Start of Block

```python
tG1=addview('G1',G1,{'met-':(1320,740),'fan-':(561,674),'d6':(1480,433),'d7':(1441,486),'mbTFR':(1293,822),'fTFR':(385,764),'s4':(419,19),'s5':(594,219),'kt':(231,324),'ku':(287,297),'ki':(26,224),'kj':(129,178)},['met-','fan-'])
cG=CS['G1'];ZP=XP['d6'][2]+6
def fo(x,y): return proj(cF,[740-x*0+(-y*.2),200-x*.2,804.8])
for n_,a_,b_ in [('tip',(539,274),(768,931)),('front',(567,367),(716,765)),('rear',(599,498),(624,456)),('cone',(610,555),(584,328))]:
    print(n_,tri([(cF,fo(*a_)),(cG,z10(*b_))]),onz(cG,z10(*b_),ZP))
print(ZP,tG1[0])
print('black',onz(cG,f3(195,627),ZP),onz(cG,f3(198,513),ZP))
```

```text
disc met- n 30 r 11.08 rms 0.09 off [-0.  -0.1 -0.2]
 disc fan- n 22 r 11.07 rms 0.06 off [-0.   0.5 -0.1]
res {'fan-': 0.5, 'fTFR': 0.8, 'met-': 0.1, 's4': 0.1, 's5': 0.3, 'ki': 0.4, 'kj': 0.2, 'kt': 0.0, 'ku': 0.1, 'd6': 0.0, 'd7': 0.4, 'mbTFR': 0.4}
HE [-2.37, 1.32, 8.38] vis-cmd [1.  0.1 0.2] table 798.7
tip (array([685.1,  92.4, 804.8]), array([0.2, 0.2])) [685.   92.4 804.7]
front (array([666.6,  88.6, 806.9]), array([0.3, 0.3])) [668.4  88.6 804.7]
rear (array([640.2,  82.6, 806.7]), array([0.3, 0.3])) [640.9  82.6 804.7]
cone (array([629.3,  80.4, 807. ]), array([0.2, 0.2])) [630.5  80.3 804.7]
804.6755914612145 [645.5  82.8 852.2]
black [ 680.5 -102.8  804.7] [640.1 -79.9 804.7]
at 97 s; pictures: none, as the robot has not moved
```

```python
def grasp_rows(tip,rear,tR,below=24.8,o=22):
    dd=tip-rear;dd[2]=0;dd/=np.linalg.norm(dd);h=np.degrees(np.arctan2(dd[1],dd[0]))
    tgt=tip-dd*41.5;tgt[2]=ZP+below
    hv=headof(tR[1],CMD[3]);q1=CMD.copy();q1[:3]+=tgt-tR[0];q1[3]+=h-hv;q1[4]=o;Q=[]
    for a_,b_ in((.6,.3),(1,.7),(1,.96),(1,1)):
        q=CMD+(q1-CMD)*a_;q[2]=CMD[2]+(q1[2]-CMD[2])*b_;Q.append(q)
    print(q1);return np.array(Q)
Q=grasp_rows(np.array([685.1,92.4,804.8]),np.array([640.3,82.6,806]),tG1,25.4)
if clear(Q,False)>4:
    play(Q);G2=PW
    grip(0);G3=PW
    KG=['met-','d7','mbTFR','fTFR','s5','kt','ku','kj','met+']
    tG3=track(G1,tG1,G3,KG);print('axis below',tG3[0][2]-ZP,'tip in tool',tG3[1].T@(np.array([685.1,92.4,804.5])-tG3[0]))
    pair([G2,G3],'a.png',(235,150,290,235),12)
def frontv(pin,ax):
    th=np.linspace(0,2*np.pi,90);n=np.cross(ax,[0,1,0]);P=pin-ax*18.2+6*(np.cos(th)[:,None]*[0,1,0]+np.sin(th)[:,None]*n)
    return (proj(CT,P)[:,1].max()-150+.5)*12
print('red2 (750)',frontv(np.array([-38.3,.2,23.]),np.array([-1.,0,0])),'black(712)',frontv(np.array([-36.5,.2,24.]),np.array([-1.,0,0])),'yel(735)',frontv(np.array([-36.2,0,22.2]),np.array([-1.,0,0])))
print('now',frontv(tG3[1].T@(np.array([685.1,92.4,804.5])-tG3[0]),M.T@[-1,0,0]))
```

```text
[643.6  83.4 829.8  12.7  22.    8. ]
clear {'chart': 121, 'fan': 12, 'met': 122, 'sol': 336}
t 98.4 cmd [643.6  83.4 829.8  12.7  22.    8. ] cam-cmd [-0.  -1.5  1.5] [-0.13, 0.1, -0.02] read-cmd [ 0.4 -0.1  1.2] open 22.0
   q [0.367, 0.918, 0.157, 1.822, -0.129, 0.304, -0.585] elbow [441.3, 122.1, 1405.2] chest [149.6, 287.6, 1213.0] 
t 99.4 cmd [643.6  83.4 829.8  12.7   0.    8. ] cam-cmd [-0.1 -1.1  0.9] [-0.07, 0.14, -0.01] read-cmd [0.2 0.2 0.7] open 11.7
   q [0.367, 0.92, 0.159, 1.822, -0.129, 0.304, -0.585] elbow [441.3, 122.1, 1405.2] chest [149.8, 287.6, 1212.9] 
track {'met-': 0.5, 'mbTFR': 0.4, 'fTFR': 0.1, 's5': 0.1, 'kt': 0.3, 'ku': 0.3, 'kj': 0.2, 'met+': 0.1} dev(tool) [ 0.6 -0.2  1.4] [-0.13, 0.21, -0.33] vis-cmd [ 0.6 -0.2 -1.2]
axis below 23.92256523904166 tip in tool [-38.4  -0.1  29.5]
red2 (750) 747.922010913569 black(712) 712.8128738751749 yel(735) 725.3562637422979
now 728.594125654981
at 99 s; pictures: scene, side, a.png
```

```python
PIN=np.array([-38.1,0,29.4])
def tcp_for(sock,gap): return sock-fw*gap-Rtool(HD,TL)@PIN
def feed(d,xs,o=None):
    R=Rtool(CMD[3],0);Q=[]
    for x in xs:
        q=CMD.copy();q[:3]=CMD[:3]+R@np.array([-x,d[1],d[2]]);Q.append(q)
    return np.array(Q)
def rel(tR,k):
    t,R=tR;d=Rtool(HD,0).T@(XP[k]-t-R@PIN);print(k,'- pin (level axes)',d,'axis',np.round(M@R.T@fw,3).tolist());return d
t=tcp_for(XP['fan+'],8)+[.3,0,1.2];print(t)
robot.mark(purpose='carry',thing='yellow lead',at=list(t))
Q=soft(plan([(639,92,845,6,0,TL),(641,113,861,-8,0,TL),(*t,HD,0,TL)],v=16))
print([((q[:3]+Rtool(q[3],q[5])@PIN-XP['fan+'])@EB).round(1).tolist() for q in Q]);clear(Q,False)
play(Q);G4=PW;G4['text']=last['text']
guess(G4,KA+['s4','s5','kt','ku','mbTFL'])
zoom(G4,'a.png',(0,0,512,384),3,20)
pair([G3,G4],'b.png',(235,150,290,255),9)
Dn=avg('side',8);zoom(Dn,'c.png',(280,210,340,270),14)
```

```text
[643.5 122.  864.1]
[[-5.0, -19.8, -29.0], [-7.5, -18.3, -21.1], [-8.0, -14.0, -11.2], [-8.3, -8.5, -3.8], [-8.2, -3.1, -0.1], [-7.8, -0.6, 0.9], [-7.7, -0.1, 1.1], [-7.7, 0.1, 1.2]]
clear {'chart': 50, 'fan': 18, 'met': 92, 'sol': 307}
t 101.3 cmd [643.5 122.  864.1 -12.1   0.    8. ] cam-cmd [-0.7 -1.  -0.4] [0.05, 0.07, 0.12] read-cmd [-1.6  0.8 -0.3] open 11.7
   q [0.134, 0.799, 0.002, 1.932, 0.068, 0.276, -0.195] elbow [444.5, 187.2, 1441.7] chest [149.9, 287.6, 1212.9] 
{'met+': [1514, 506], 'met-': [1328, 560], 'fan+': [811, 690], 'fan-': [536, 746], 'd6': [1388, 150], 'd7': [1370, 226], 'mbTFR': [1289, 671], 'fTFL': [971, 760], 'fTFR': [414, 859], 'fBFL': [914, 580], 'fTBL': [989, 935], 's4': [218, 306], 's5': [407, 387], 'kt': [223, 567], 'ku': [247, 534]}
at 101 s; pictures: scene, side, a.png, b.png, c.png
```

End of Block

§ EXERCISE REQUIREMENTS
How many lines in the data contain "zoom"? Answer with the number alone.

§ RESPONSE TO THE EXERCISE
2